Sans oublier le nouveau piquet de terre Nord, le piquet de terre Sud étant beaucoup trop loin pour que l'on puisse l'utiliser.
Il y a ensuite les arrivées d'eaux (eau chaude, eau froide, citerne). La salle de bain est derrière ce mur, mais, pas de chance, c'est justement contre celui-ci que l'on a réalisé l'immense placard sans lequel Madame ne pouvait pas vivre un mois de plus. Et puis, aller se raccorder aux tuyaux du bidet, que l'on a supprimé pour l'occasion, paraît bien médiocre pour une si belle cuisine ! Et puis, il faut impérativement un robinet d'arrêt pour chacun des tuyaux. Qu'à cela ne tienne, on va traverser ce mur et sortir se raccorder aux arrivées générales. On en profitera pour revoir celles-ci, de font en comble, pour les mettre au nouveau standard que l'on s'est fixé.
L'évacuation des eaux usées ? Pas de problème ! La fosse septique est de l'autre côté de la maison et trop haute pour espérer un écoulement naturel. Qu'à cela ne tienne, on va percer le même mur extérieur et faire un nouveau déversoir à bananes. Car, il faut que je vous dise que, dans l'ancienne installation, les eaux usées des salles de bain ne vont pas à la fosse septique, elles s'écoulent dans un coin du terrain, où elles arrose une touffe de bananiers. Sans cette mane providentielle, bernique pour avoir des bananes à Sainte-Anne, où le déficit en eau est d'au moins 5 mètres de hauteur de précipitations, par an, pour cette précieuse herbacée. Pour les eaux usées des éviers et lave-vaisselle, il faudra concevoir un filtrage supplémentaire, pas de problème !
Mais au fait, cet affreux carrelage sur le sol de la chambre-cuisine, cette horreur que l'on avait prévu de changer " un jour ", comment va-t-on pouvoir le changer quand les meubles seront en place ? L'engrenage continu à tourner, après le doigt, le poignet, puis le bras y sont passés. À présent, on attaque le torse ! Pas de problème, on va profiter du délai de livraison de MOBALPA (auquel il faut heureusement intégrer le transport en bateau), pour entreprendre de changer le carrelage avant l'installation.
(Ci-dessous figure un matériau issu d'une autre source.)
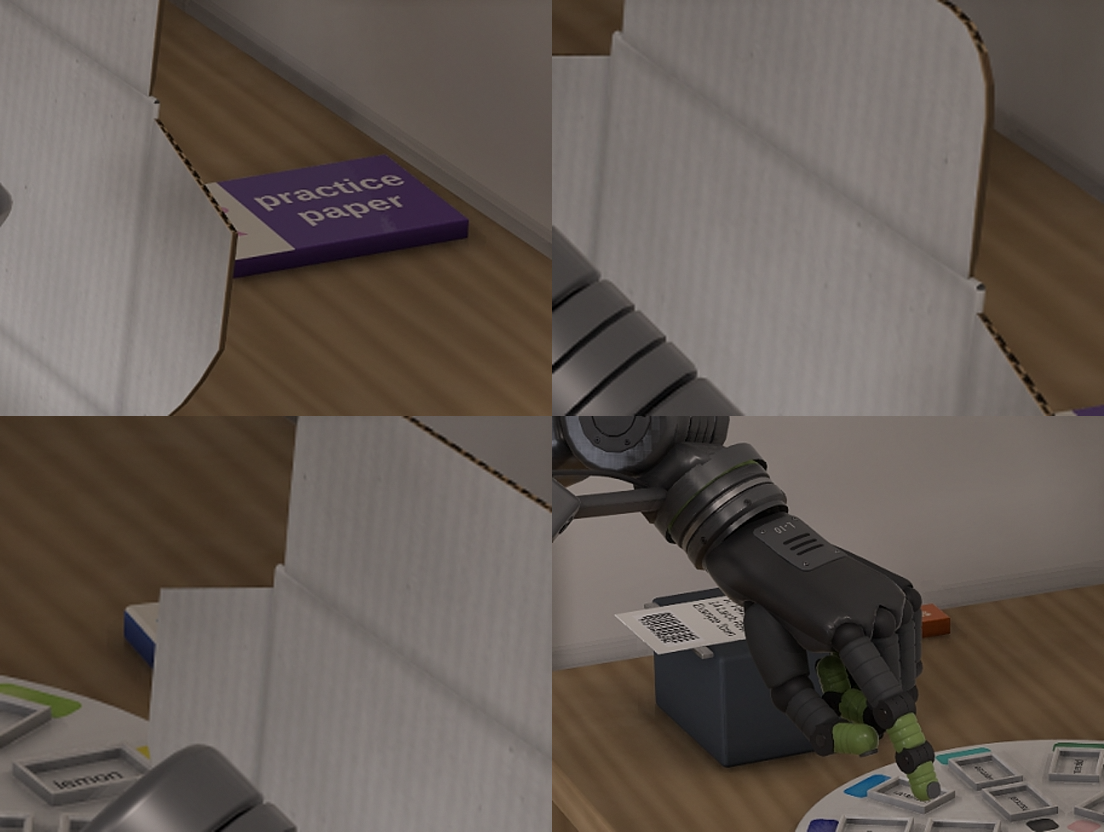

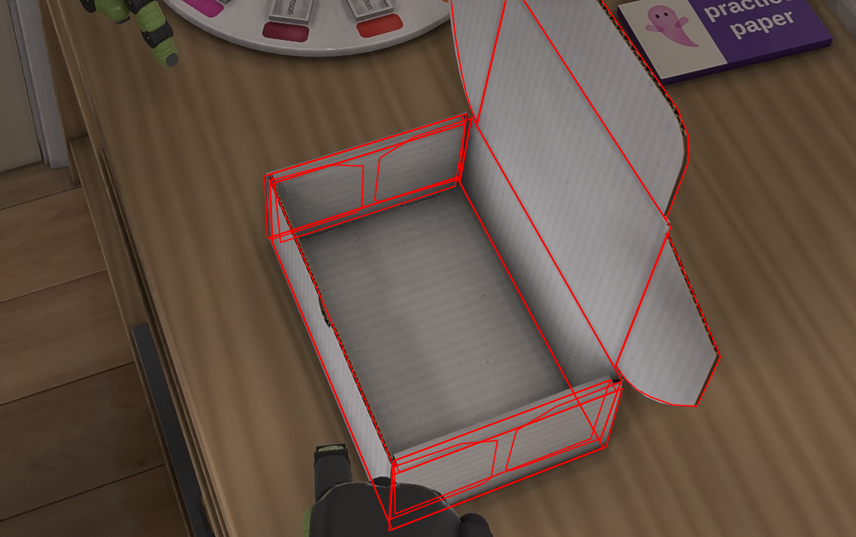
Si vous demandez encore qu'elle est l'origine de mon cauchemar, c'est que vous avez sauté, en bloc, tout mon charabia technique !
Un petit détail, du type "couleur locale", quand vous avez oublié de commander les éviers en même temps que la cuisine, et que le conteneur qui transporte celle-ci est "fermé", comment faire ? Pas de problème : on peut les expédier par avion, pour la modeste somme de 4.900 Francs, pour le transport seul (vous voulez la somme en Euros ?).
Nous reparlerons de cette fameuse cuisine MOBALPA dans le numéro 27, où nous donnerons notre avis de consommateurs, plus de deux ans après sa mise en service.